Глава 3

Мы с Лизой блондинки. Не натуральные, конечно, хотя мои настоящие волосы довольно светлые, а вот у Лизы совсем темные, почти черные, потому что папа у нее армянин. И до того как ее родители развелись, у Лизы была армянская фамилия.

Впервые мы перекрасились в восьмом. Посреди года к нам перевелась новенькая девочка. Тихая, скромная, совсем белая, с белесыми ресницами и бровями. Она всего боялась и ходила по стеночке. Мы ее не трогали. По правде говоря, даже внимания особо не обращали. И вот как-то на алгебре эту девочку вызвали к доске и попросили разобрать домашнюю задачу. Девочка встала, глазами хлопает, мел в руки взять боится. Ну, математичка и начала ее прессовать: «Чего стоим? Почему спим? Разговаривать умеем? А писать? Домашнюю работу делала? На прошлом уроке была? Ты вообще слышишь, что я с тобой разговариваю?» Однако девочка, опустив взгляд, лишь жалко улыбалась и пожимала плечами.

– Садись на место, – терпение математички закончилось, – блондинка, она и есть блондинка. Откуда там мозгам взяться?

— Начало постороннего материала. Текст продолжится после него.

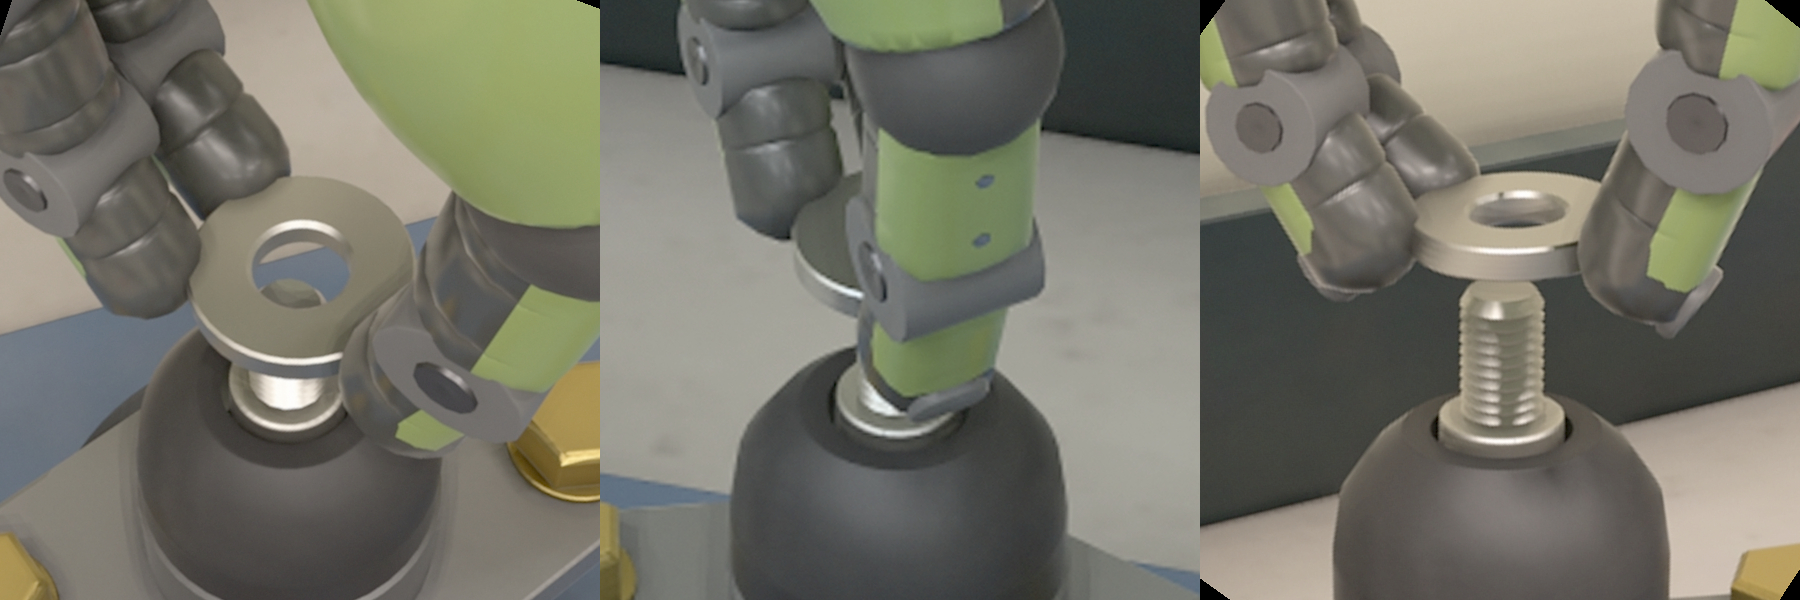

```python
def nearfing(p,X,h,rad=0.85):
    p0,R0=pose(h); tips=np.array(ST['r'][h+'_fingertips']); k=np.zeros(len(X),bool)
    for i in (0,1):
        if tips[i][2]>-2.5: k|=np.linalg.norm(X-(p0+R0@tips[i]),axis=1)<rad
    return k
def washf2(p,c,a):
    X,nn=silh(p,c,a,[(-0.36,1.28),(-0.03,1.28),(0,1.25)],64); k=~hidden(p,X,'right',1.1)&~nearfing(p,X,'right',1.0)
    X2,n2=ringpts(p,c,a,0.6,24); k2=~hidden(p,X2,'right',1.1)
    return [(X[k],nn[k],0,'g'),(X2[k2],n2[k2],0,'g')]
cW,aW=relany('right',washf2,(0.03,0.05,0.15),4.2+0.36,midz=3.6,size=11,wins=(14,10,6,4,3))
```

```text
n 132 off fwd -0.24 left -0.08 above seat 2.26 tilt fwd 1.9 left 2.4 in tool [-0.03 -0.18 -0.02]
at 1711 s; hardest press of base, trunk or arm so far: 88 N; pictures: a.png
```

Восьмой класс – самый пик моей бунтарской активности. Достаточно было малюсенькой искры.

– И что с того, что она блондинка? – выкрикнула я с места. – Вы седая, значит, у вас старческий маразм?

Тогда я была очень сложным и конфликтным подростком. Знала, что я плохая, и чувствовала себя такой. А плохим детям полагается вести себя зло и агрессивно.

Математичка закрывала глаза на мои «выступления», потому что в то время я знала математику лучше всех в классе. Она просто вызвала меня к доске расписывать задачу. И я, конечно же, без труда это сделала.

А на следующий день мы с Лизой, не сговариваясь, пришли в школу с бело-желтыми головами. Краска легла не очень хорошо, особенно на Лизины волосы, однако акцию протеста можно было считать состоявшейся.

– Докажите теперь, что мы тупые, – гордо заявила я математичке.

И с тех пор мы с Лизой красились исключительно «скандинавским блондом», символизирующим нашу дружескую солидарность и глубокую убежденность в том, что о человеке нельзя судить по внешности.

Мы взяли по большому стакану капучино и ведерко с крылышками на четверых. Развесили мокрые куртки на спинках стульев, а сами развалились на коричневых диванах.

– Нет, серьезно. – Я выждала, пока ребята немного поедят. – А что, если это та самая потерянная растяжка? Тогда получается, что все случилось под нашим носом. Может, нужно рассказать об этом полиции?

Бэзил громко поперхнулся кофе:

– Микки, ты совсем? Хочешь, чтобы нас всех круглосуточно таскали на допросы, а потом обвинили в этом убийстве?

– С чего нас обвинят, если мы ни при чем?

– А то я не знаю, как это бывает. Им вообще пофиг, кто виноват, главное, чтобы было на кого повесить.

В том, что касалось полиции и вообще любых вопросов, связанных с законом, Бэзил считался среди нас бесспорным авторитетом. Его дядька Антон по малолетству отсидел пять лет в колонии, и, хотя дальнейшая его судьба сложилась благополучно, он, не переставая, делился с Бэзилом печальным жизненным опытом.

– Делать тебе больше нечего! – Фил жадно налегал на крылышки. – Просто труп, просто клеенка, а ты уже придумала детектив.

– Между прочим, мой дед был следаком, и у меня это в крови.

Бэзил громко расхохотался:

– У тебя в крови устраивать кипиш из ничего.

– Это не кипиш, а любопытство. Напиши Липе, – попросила я Лизу, – пусть сходит и точно все разузнает. Труп, может, и не покажут, но растяжку-то можно посмотреть.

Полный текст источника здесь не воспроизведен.